Le Manh Hung, Dao Nam Anh, Dang Xuan Tho
Electric Power University, Hanoi, Viet Nam.
Academy of Policy and Development, Hanoi, Viet Nam.
Bioinform Biol Insights. 2025 Apr 12;19:11779322251328269. doi: 10.1177/11779322251328269. eCollection 2025.

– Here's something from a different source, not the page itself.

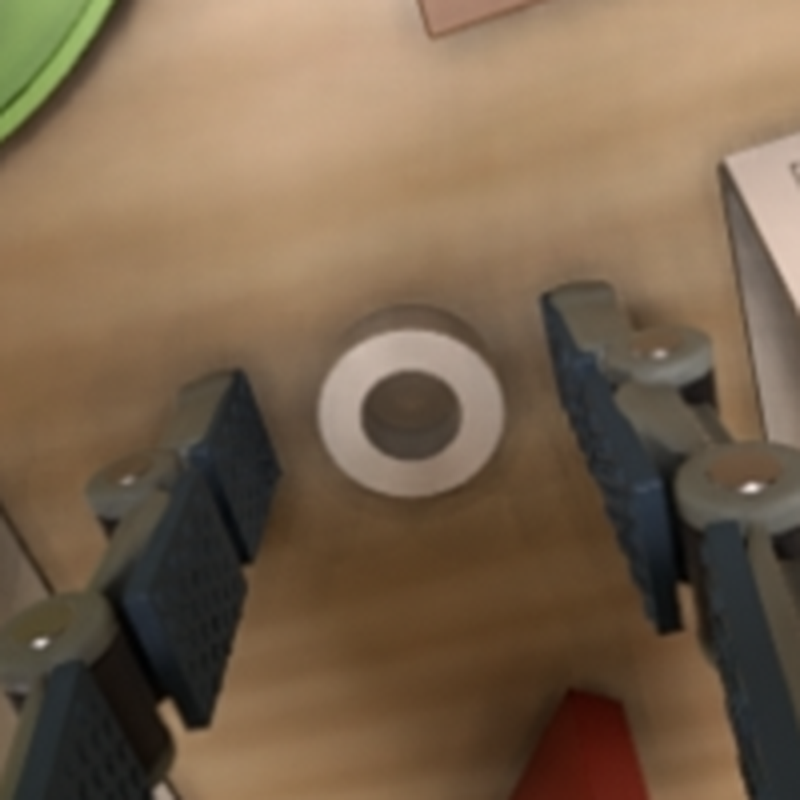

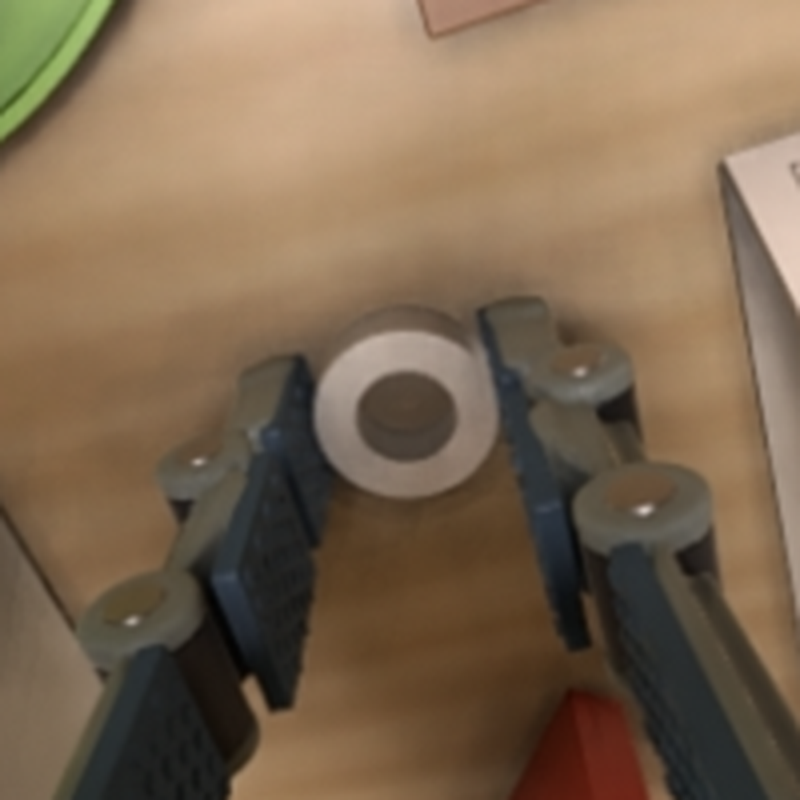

Drug repositioning holds great promise for reducing the time and cost associated with traditional drug discovery, but it faces significant challenges related to data imbalance and noise in negative samples. In this article, we introduce a novel method leveraging high negative oversampling (HNO) to address these challenges. Our approach integrates HNO with advanced techniques such as network-based graph mining, matrix factorization, and Bayesian inference, specifically designed for imbalanced data scenarios. Constructing high-quality negative samples is crucial to mitigate the detrimental effects of noisy negative data and enhance model performance. Experimental results demonstrate the efficacy of our approach in enhancing the performance of drug discovery models by effectively managing data imbalance and refining the selection of negative samples. This methodology provides a robust framework for improving drug repositioning, with potential applications in broader biomedical domains.
药物重新定位在缩短与传统药物研发相关的时间和成本方面具有巨大潜力,但它面临着与阴性样本中的数据不平衡和噪声相关的重大挑战。在本文中,我们介绍了一种利用高阴性过采样(HNO)来应对这些挑战的新方法。我们的方法将HNO与诸如基于网络的图挖掘、矩阵分解和贝叶斯推理等先进技术相结合,这些技术是专门为不平衡数据场景设计的。构建高质量的阴性样本对于减轻噪声阴性数据的不利影响和提高模型性能至关重要。实验结果证明了我们的方法在通过有效管理数据不平衡和优化阴性样本选择来提高药物发现模型性能方面的有效性。这种方法为改进药物重新定位提供了一个强大的框架,在更广泛的生物医学领域具有潜在应用。